Long-term NSAID use may increase cancer-related deaths

Long-term anti-inflammatory drug use may increase cancer-related deaths for certain patients – Medical News Today – 26 December 2016

Regular use of over-the-counter non-steroidal inflammatory drugs (NSAIDs) such as aspirin and ibuprofen is associated with an increased risk of dying in patients diagnosed with Type 1 endometrial cancers,

In this observational study, a multi-institutional team of cancer researchers sought to understand the association of regular NSAID use and the risk of dying from endometrial cancer among a cohort of more than 4,000 patients.

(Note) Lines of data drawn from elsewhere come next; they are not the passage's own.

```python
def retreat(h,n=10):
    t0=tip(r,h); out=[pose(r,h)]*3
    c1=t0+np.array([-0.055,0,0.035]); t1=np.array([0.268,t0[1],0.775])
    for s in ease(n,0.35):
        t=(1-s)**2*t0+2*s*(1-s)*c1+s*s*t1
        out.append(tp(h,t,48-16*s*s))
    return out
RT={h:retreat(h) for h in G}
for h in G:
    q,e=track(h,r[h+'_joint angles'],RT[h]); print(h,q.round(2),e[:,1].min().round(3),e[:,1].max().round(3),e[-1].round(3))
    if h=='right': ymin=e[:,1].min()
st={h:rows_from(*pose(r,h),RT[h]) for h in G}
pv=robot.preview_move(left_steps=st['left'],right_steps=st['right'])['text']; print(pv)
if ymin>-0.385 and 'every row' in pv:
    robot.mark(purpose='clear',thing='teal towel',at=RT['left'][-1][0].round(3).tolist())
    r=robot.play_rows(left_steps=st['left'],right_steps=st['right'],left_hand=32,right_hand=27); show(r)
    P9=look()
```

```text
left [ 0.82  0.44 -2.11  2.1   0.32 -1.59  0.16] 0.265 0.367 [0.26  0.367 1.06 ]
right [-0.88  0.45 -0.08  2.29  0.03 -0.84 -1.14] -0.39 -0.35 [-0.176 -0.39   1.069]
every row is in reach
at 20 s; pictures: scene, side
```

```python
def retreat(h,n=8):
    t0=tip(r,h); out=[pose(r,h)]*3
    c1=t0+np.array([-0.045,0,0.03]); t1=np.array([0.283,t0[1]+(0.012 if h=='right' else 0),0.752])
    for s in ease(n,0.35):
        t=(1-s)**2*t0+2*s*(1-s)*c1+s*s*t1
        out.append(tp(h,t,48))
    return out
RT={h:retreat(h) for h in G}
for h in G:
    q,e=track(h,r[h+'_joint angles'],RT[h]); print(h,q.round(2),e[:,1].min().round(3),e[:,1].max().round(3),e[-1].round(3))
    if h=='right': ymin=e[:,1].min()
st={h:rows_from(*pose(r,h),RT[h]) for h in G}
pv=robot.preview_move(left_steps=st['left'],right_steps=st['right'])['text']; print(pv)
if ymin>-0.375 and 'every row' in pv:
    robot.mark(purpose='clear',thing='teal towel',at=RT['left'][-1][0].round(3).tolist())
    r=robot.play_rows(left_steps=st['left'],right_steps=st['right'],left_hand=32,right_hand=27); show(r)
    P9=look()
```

They found that regular NSAID use was associated with a 66 percent increased risk of dying from endometrial cancer among women with Type 1 endometrial cancers, a typically less-aggressive form of the disease.

This danger is never mentioned in the CDC’s recommendation to use NSAIDs instead of opioids.  

The association was statistically significant among patients who reported past or current NSAID use at the time of diagnosis, but it was strongest among patients who had used NSAIDs for more than 10 years in the past but had ceased use prior to diagnosis. Use of NSAIDs was not associated with mortality from typically more aggressive, Type 2 cancers.

“There is a increasing evidence that chronic inflammation is involved in endometrial cancer and progression and recent data suggests that inhibition of inflammation through NSAID use plays a role,”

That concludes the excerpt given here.